The film has just finished and I can still hear the last notes of the credits, see the last pictures of father and son, and feel the last tears, as they slowly dry on my cheeks.
Actually I denFernseher made out of boredom, and had not seen before really far. Typically in such a mood I zap around a bit until I fall asleep then. But already covered the first images of this movie captivated me so that I have the remote control put away, all the lights off and the pictures seem to me to read.
Alex (William H. Macy) has two jobs. In his apartment, he runs a small mail order business and sells kitchen utensils just like adult products.
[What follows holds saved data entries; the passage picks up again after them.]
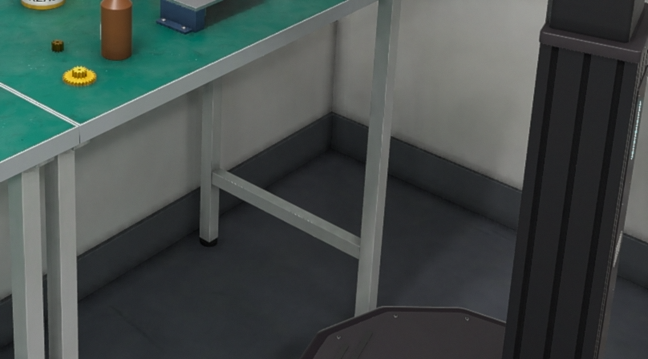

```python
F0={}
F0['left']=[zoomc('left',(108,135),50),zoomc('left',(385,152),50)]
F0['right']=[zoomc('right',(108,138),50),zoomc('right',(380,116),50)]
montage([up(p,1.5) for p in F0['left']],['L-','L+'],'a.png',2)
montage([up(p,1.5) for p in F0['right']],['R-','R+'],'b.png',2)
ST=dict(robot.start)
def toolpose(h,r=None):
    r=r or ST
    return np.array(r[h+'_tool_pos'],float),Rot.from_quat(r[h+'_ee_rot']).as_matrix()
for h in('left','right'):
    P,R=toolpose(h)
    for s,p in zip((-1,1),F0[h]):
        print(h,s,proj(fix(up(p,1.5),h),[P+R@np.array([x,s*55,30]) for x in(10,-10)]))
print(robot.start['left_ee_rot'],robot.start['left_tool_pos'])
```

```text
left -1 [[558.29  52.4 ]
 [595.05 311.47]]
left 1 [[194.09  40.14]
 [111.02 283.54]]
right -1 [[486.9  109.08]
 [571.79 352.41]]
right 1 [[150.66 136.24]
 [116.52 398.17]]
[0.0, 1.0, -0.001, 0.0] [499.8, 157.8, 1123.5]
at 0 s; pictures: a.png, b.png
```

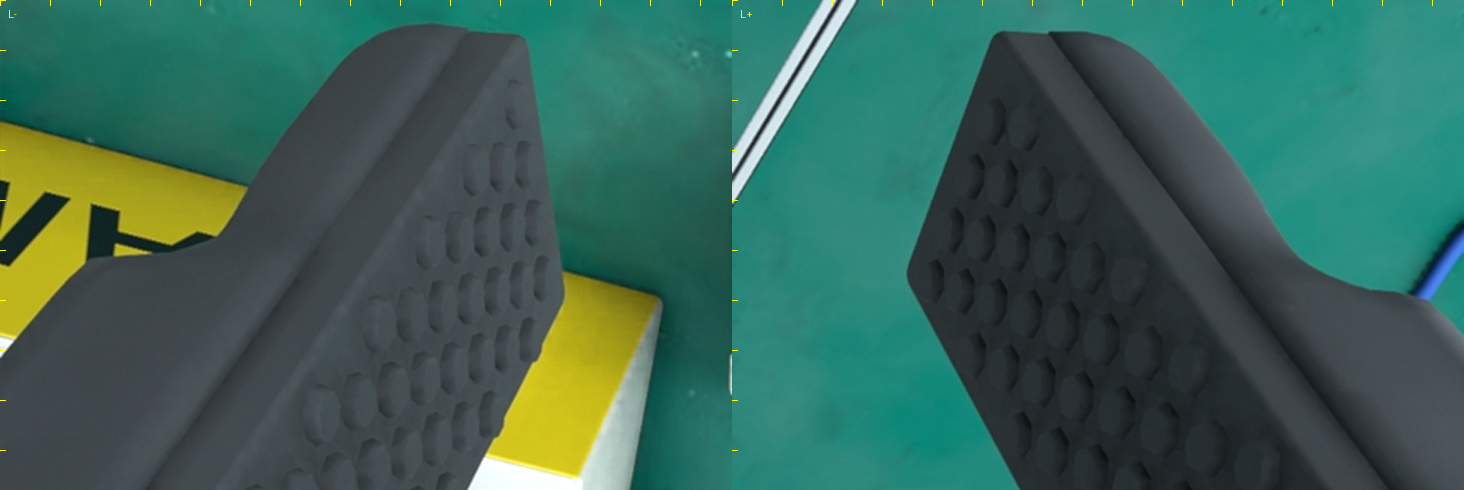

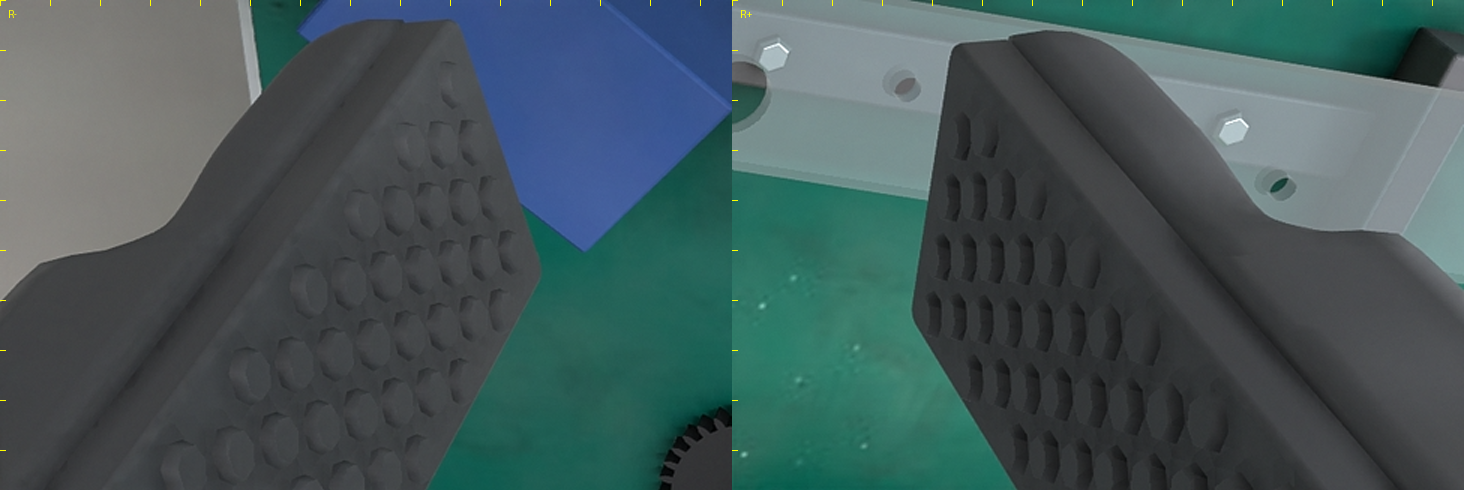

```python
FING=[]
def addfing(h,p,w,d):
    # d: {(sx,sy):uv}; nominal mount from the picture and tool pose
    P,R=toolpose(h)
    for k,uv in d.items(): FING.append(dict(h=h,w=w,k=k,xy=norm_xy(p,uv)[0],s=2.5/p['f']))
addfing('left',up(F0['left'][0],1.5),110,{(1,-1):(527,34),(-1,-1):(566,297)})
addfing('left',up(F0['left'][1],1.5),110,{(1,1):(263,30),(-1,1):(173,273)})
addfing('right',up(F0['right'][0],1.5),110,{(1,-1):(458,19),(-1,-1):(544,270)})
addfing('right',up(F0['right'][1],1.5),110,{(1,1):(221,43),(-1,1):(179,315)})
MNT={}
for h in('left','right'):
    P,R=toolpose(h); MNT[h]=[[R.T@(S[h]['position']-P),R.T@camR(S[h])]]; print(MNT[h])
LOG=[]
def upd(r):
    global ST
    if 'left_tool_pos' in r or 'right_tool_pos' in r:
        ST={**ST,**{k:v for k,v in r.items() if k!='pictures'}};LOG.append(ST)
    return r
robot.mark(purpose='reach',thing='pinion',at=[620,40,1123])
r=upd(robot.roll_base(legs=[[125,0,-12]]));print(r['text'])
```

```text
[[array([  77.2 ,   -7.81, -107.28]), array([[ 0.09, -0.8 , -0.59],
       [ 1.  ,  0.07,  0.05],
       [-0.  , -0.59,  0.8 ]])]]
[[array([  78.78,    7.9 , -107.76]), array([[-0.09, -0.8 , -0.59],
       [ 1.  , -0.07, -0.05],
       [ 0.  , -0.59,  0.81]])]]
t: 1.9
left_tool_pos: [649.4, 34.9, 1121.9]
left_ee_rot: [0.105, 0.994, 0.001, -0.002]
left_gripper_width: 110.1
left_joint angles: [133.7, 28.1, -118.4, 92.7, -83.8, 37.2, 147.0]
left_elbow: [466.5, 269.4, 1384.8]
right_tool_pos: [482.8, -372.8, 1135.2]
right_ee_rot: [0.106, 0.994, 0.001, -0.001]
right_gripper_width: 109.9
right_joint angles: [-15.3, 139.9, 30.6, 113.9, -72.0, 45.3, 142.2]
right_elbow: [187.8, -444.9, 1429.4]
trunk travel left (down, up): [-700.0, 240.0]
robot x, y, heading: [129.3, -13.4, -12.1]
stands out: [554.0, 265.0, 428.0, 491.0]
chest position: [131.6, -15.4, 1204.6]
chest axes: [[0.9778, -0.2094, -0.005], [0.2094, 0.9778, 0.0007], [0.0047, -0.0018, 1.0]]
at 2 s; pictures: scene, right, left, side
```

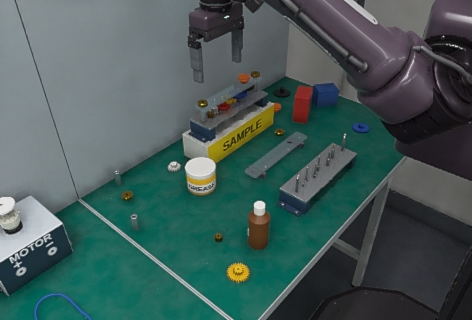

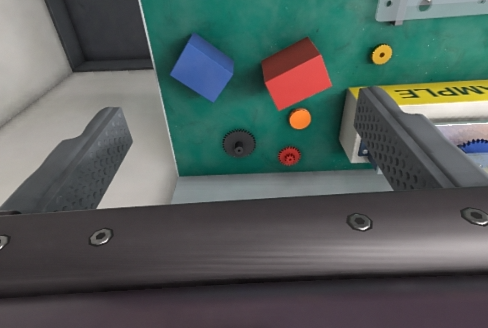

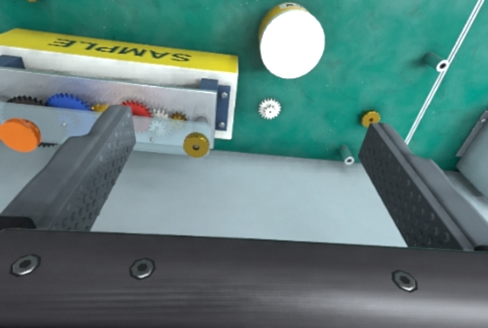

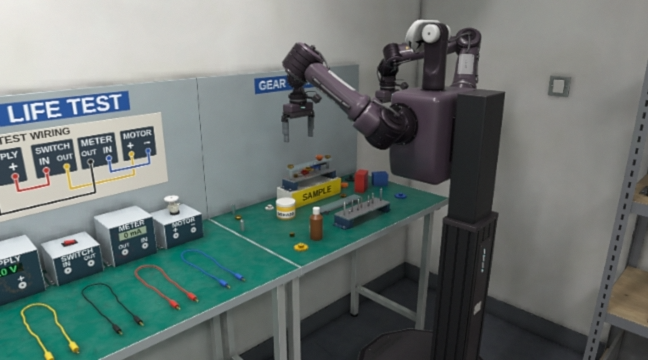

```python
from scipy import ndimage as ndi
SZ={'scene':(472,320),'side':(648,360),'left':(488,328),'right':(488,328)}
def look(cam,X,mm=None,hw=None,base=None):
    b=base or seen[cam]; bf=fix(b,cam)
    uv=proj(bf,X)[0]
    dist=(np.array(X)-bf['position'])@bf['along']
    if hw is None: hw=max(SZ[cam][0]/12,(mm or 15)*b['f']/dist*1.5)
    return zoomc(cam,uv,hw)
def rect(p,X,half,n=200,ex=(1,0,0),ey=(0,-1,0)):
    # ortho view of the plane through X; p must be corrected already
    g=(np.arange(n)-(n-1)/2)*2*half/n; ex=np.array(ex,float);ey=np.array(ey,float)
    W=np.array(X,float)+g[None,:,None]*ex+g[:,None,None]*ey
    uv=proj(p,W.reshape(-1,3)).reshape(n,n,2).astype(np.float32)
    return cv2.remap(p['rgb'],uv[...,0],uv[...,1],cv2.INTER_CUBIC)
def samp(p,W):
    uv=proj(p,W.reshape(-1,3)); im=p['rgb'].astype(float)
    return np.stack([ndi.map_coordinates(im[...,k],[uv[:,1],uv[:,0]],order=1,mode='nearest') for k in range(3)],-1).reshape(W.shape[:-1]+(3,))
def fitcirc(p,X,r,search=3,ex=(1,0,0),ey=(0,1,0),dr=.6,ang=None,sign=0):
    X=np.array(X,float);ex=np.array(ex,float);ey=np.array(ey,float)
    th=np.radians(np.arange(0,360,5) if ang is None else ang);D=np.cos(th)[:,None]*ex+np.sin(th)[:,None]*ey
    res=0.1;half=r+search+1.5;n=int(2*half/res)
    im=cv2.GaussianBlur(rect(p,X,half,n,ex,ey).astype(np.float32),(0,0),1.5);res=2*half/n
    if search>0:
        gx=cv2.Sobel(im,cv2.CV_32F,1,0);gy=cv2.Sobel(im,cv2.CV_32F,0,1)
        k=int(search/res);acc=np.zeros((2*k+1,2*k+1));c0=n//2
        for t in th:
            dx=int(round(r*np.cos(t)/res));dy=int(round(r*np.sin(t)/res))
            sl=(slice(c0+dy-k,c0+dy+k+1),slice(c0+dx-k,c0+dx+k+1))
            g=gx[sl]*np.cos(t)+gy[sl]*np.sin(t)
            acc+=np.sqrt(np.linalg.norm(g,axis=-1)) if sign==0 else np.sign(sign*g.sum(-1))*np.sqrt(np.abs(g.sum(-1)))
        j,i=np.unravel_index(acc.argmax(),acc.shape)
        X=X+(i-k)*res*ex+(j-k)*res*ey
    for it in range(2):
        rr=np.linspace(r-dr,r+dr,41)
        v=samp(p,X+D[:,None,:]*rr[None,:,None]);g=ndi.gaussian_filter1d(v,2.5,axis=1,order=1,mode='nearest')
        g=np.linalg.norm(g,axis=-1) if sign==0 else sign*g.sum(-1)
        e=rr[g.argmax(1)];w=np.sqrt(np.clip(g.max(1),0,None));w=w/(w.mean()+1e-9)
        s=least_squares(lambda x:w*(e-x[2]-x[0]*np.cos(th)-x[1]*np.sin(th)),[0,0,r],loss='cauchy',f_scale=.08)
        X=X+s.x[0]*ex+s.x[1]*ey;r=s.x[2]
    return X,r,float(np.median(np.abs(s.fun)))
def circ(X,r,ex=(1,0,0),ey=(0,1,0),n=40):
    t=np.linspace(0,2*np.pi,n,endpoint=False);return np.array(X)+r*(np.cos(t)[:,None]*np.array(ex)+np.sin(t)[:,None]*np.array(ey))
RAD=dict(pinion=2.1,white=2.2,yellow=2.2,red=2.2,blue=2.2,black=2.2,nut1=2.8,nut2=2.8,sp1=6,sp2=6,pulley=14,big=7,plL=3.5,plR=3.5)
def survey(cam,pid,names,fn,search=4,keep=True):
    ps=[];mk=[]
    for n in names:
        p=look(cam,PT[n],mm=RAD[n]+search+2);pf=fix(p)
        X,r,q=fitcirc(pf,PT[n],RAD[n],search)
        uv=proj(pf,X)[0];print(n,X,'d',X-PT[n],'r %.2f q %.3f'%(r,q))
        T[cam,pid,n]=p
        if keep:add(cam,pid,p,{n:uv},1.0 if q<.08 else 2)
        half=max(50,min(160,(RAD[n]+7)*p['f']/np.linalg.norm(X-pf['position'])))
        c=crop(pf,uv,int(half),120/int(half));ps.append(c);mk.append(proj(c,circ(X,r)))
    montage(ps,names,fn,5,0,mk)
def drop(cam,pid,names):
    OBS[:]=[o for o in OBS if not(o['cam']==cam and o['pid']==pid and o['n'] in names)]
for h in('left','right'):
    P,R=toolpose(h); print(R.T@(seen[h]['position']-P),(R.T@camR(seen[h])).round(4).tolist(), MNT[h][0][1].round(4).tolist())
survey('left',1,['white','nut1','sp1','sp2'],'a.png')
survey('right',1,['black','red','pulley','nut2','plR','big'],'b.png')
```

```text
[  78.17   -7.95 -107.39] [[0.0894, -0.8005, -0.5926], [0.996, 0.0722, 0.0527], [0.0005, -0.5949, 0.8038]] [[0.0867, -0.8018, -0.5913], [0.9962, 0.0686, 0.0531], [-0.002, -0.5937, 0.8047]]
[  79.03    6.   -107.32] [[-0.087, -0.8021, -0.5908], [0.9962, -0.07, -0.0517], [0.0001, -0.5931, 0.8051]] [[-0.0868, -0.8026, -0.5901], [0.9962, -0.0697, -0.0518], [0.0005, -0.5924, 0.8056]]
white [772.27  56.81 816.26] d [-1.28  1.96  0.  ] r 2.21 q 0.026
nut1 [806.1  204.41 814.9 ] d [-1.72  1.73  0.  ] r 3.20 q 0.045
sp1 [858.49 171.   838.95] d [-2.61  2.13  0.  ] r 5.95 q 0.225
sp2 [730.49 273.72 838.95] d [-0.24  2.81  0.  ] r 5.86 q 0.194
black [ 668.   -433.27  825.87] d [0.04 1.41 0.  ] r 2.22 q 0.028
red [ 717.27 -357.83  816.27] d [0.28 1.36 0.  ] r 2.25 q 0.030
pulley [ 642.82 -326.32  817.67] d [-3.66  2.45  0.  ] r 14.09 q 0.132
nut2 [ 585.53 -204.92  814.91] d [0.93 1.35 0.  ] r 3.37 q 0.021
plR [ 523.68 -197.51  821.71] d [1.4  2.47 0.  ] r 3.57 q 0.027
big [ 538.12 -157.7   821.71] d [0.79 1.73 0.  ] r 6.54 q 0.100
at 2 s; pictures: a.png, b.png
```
The true maintenance for his family but with Alex earned his second career: He kills people. He learned the profession from his father, who still runs the business and for the Alex has been working his youth. But approaching the more Alex's own son on the age at which Alex is the first time fired a weapon, the more hits his almost innate appearing dysthymia into a deep crisis.
To get hold of himself again to be turned to a psychoanalyst, Alex, in the waiting room he meets Sarah (Neve Campbell), whose mysterious and melancholy lightness, it captivates. But later, as a few weeks, his father handed him the envelope with the documents for his new job begins the prelude to a dramatic end.
In many places, this film has on me, Lost in Translation 'recalls. There is, for a sentimental expression of sad that Bill Murray and William H. Marcy divide. On the other hand, it is certainly the meeting of the father in middle age and the young girl, usually so transcendent themes makes sense and freedom for the viewer subliminally tangible, without ever directly addressing. But above all things, there are the fantastic images that slow, almost gentle settings and really appropriate music, which convey a strong sense of what is really never spoken directly.